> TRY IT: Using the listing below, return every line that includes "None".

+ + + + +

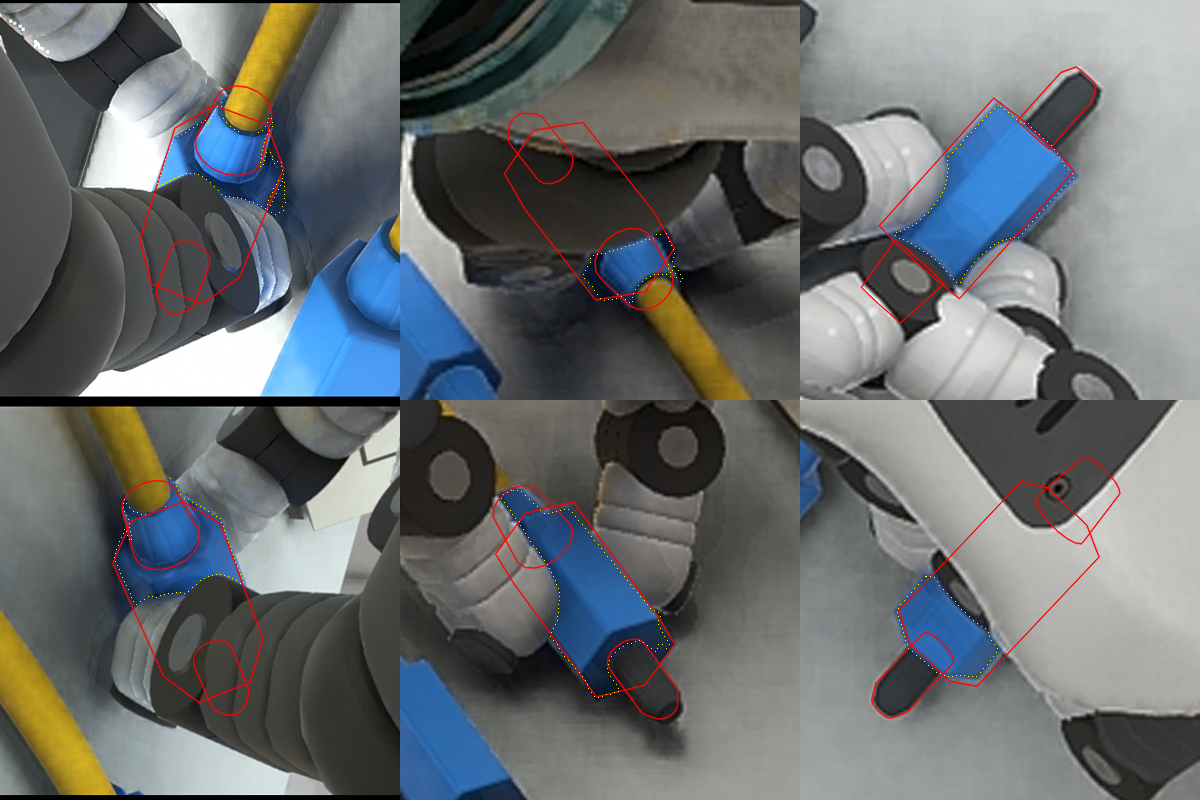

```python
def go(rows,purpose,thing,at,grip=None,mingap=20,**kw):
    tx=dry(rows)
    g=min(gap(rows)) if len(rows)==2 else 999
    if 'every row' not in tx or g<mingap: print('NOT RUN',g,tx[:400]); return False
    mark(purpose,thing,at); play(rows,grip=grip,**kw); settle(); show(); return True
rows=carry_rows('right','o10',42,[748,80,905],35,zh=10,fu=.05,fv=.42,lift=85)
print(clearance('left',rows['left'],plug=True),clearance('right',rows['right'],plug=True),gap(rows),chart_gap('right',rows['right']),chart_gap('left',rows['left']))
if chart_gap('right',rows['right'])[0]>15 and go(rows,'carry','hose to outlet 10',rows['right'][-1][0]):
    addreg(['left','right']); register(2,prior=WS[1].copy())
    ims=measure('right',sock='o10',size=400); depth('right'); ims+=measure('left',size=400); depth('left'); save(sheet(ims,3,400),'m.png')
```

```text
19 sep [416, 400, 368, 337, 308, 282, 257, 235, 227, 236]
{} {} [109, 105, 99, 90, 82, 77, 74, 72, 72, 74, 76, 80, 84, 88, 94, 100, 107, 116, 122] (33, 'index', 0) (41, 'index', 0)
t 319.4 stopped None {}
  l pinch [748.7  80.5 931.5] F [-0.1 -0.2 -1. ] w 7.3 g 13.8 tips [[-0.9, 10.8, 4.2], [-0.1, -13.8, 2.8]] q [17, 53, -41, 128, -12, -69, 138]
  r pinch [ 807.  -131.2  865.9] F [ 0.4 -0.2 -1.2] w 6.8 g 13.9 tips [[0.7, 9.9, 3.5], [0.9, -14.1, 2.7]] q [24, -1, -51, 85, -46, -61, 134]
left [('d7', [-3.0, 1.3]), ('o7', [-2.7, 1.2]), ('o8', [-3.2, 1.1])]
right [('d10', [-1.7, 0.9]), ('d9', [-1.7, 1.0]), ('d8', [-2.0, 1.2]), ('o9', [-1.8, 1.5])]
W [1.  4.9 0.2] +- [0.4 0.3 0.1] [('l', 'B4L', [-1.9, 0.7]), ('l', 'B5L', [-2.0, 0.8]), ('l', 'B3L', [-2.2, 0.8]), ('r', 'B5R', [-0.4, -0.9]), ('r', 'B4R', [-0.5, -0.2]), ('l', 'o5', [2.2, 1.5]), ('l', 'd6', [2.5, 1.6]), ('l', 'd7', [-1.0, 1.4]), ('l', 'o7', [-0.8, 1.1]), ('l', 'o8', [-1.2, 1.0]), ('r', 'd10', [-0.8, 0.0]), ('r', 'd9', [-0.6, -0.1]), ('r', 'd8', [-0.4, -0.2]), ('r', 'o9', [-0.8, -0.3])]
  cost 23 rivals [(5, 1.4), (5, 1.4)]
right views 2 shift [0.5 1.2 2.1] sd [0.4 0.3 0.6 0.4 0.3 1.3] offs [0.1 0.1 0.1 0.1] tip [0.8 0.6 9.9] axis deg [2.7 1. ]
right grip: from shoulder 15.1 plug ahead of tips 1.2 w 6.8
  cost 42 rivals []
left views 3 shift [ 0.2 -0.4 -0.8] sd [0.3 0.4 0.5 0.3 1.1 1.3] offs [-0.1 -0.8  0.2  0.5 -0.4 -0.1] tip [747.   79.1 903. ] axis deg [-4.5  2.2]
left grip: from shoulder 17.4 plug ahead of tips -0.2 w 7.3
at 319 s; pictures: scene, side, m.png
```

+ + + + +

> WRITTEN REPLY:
def go(rows,purpose,thing,at,grip=None,mingap=20,**kw):
t 319.4 stopped None {}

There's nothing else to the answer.